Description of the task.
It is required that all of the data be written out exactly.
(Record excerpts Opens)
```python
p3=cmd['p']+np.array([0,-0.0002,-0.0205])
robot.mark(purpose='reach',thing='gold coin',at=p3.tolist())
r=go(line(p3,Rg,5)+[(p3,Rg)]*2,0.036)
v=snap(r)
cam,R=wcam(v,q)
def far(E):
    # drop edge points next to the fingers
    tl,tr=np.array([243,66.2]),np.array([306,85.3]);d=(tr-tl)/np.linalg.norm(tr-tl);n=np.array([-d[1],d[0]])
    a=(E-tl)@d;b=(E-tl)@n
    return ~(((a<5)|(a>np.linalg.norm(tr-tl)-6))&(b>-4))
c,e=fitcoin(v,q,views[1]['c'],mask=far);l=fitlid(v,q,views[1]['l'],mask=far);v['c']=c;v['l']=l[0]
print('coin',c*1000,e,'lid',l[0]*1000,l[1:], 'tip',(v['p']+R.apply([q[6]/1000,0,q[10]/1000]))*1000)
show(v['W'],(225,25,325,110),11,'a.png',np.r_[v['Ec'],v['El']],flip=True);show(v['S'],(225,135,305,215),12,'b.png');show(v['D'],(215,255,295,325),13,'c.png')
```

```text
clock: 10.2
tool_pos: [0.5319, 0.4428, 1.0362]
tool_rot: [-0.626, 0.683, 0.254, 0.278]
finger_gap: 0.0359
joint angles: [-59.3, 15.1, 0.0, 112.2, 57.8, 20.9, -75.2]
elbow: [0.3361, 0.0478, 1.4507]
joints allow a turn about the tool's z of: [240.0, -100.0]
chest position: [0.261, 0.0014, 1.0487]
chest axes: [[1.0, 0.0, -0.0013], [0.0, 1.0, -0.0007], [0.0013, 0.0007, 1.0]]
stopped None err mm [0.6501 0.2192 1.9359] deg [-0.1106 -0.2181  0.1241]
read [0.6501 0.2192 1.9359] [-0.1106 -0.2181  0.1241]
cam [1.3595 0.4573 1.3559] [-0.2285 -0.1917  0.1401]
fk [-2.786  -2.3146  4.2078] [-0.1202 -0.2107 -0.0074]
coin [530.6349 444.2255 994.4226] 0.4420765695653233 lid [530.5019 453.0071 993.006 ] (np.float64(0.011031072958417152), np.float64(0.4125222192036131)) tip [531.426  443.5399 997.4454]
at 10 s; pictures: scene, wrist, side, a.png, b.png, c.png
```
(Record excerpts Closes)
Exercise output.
```python
p3=cmd['p']+np.array([0,-0.0002,-0.0205])
robot.mark(purpose='reach',thing='gold coin',at=p3.tolist())
r=go(line(p3,Rg,5)+[(p3,Rg)]*2,0.036)
v=snap(r)
cam,R=wcam(v,q)
def far(E):
    # drop edge points next to the fingers
    tl,tr=np.array([243,66.2]),np.array([306,85.3]);d=(tr-tl)/np.linalg.norm(tr-tl);n=np.array([-d[1],d[0]])
    a=(E-tl)@d;b=(E-tl)@n
    return ~(((a<5)|(a>np.linalg.norm(tr-tl)-6))&(b>-4))
c,e=fitcoin(v,q,views[1]['c'],mask=far);l=fitlid(v,q,views[1]['l'],mask=far);v['c']=c;v['l']=l[0]
print('coin',c*1000,e,'lid',l[0]*1000,l[1:], 'tip',(v['p']+R.apply([q[6]/1000,0,q[10]/1000]))*1000)
show(v['W'],(225,25,325,110),11,'a.png',np.r_[v['Ec'],v['El']],flip=True);show(v['S'],(225,135,305,215),12,'b.png');show(v['D'],(215,255,295,325),13,'c.png')
```

```text
clock: 10.2
tool_pos: [0.5319, 0.4428, 1.0362]
tool_rot: [-0.626, 0.683, 0.254, 0.278]
finger_gap: 0.0359
joint angles: [-59.3, 15.1, 0.0, 112.2, 57.8, 20.9, -75.2]
elbow: [0.3361, 0.0478, 1.4507]
joints allow a turn about the tool's z of: [240.0, -100.0]
chest position: [0.261, 0.0014, 1.0487]
chest axes: [[1.0, 0.0, -0.0013], [0.0, 1.0, -0.0007], [0.0013, 0.0007, 1.0]]
stopped None err mm [0.6501 0.2192 1.9359] deg [-0.1106 -0.2181  0.1241]
read [0.6501 0.2192 1.9359] [-0.1106 -0.2181  0.1241]
cam [1.3595 0.4573 1.3559] [-0.2285 -0.1917  0.1401]
fk [-2.786  -2.3146  4.2078] [-0.1202 -0.2107 -0.0074]
coin [530.6349 444.2255 994.4226] 0.4420765695653233 lid [530.5019 453.0071 993.006 ] (np.float64(0.011031072958417152), np.float64(0.4125222192036131)) tip [531.426  443.5399 997.4454]
at 10 s; pictures: scene, wrist, side, a.png, b.png, c.png
```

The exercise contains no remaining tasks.